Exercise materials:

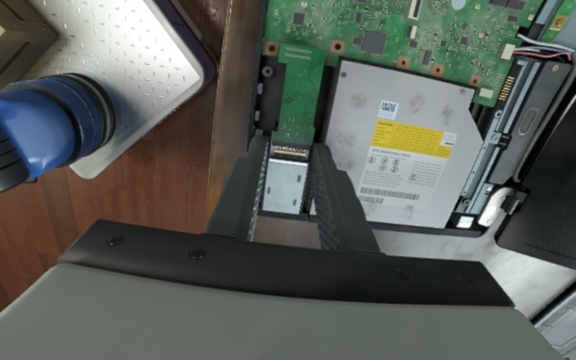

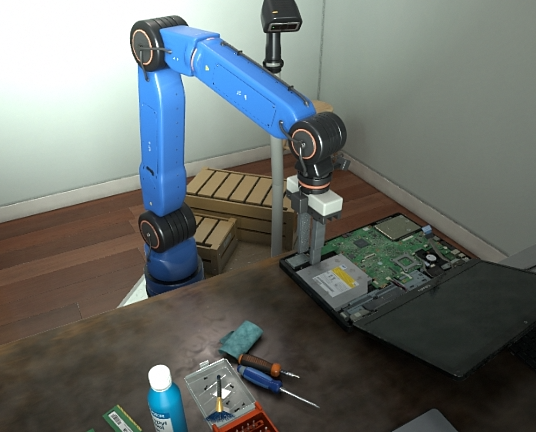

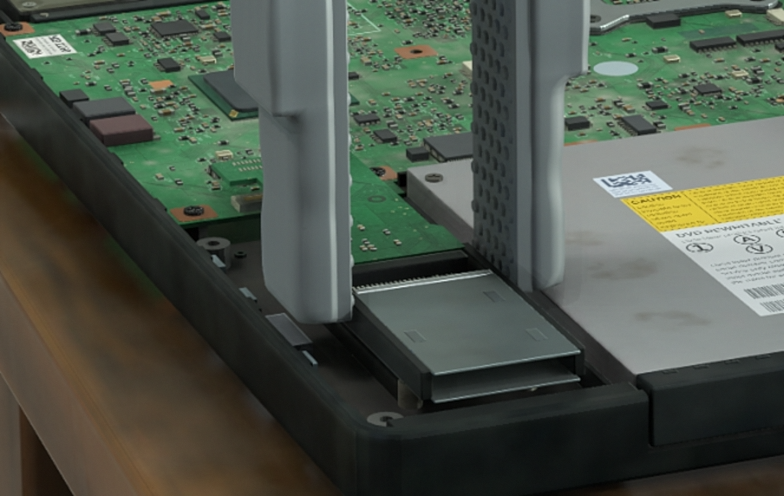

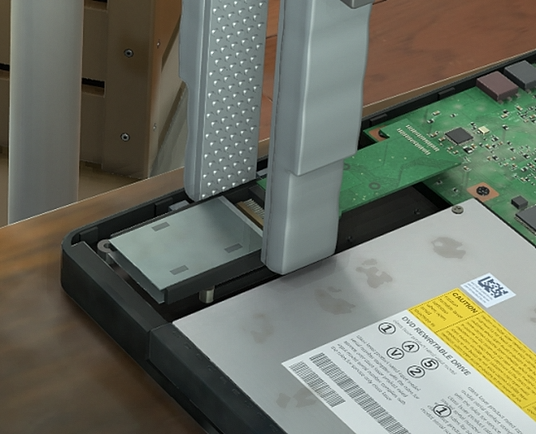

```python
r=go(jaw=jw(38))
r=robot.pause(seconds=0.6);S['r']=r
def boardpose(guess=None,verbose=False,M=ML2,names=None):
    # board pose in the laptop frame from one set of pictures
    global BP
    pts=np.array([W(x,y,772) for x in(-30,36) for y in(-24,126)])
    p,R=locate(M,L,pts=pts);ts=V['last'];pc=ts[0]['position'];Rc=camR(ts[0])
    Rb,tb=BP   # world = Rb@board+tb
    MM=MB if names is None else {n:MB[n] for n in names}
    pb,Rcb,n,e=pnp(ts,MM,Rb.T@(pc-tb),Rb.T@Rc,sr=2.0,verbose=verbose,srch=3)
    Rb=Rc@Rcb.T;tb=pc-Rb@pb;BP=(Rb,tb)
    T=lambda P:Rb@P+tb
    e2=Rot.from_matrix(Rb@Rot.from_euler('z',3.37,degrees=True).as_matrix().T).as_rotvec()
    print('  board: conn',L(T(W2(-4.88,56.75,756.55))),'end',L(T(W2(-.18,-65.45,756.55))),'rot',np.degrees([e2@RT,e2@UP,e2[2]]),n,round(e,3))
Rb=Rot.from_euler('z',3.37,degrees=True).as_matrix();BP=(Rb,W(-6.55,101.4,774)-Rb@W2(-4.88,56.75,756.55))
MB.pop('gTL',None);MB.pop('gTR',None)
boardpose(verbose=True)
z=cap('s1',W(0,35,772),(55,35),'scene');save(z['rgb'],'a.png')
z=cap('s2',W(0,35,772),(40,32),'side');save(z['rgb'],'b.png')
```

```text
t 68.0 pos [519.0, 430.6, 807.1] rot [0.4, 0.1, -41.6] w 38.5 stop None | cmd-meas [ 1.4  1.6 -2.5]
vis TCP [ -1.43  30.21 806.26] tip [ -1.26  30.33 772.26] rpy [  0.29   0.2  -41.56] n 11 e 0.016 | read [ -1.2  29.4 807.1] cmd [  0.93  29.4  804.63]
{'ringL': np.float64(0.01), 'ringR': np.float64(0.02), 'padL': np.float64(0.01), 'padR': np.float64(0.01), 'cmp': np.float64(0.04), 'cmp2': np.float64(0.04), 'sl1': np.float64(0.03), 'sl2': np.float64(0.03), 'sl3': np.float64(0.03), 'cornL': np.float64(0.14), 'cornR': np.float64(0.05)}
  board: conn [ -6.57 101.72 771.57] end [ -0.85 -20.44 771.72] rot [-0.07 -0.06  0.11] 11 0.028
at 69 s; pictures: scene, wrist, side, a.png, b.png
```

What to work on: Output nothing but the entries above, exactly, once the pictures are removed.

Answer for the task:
```python
r=go(jaw=jw(38))
r=robot.pause(seconds=0.6);S['r']=r
def boardpose(guess=None,verbose=False,M=ML2,names=None):
    # board pose in the laptop frame from one set of pictures
    global BP
    pts=np.array([W(x,y,772) for x in(-30,36) for y in(-24,126)])
    p,R=locate(M,L,pts=pts);ts=V['last'];pc=ts[0]['position'];Rc=camR(ts[0])
    Rb,tb=BP   # world = Rb@board+tb
    MM=MB if names is None else {n:MB[n] for n in names}
    pb,Rcb,n,e=pnp(ts,MM,Rb.T@(pc-tb),Rb.T@Rc,sr=2.0,verbose=verbose,srch=3)
    Rb=Rc@Rcb.T;tb=pc-Rb@pb;BP=(Rb,tb)
    T=lambda P:Rb@P+tb
    e2=Rot.from_matrix(Rb@Rot.from_euler('z',3.37,degrees=True).as_matrix().T).as_rotvec()
    print('  board: conn',L(T(W2(-4.88,56.75,756.55))),'end',L(T(W2(-.18,-65.45,756.55))),'rot',np.degrees([e2@RT,e2@UP,e2[2]]),n,round(e,3))
Rb=Rot.from_euler('z',3.37,degrees=True).as_matrix();BP=(Rb,W(-6.55,101.4,774)-Rb@W2(-4.88,56.75,756.55))
MB.pop('gTL',None);MB.pop('gTR',None)
boardpose(verbose=True)
z=cap('s1',W(0,35,772),(55,35),'scene');save(z['rgb'],'a.png')
z=cap('s2',W(0,35,772),(40,32),'side');save(z['rgb'],'b.png')
```

```text
t 68.0 pos [519.0, 430.6, 807.1] rot [0.4, 0.1, -41.6] w 38.5 stop None | cmd-meas [ 1.4  1.6 -2.5]
vis TCP [ -1.43  30.21 806.26] tip [ -1.26  30.33 772.26] rpy [  0.29   0.2  -41.56] n 11 e 0.016 | read [ -1.2  29.4 807.1] cmd [  0.93  29.4  804.63]
{'ringL': np.float64(0.01), 'ringR': np.float64(0.02), 'padL': np.float64(0.01), 'padR': np.float64(0.01), 'cmp': np.float64(0.04), 'cmp2': np.float64(0.04), 'sl1': np.float64(0.03), 'sl2': np.float64(0.03), 'sl3': np.float64(0.03), 'cornL': np.float64(0.14), 'cornR': np.float64(0.05)}
  board: conn [ -6.57 101.72 771.57] end [ -0.85 -20.44 771.72] rot [-0.07 -0.06  0.11] 11 0.028
at 69 s; pictures: scene, wrist, side, a.png, b.png
```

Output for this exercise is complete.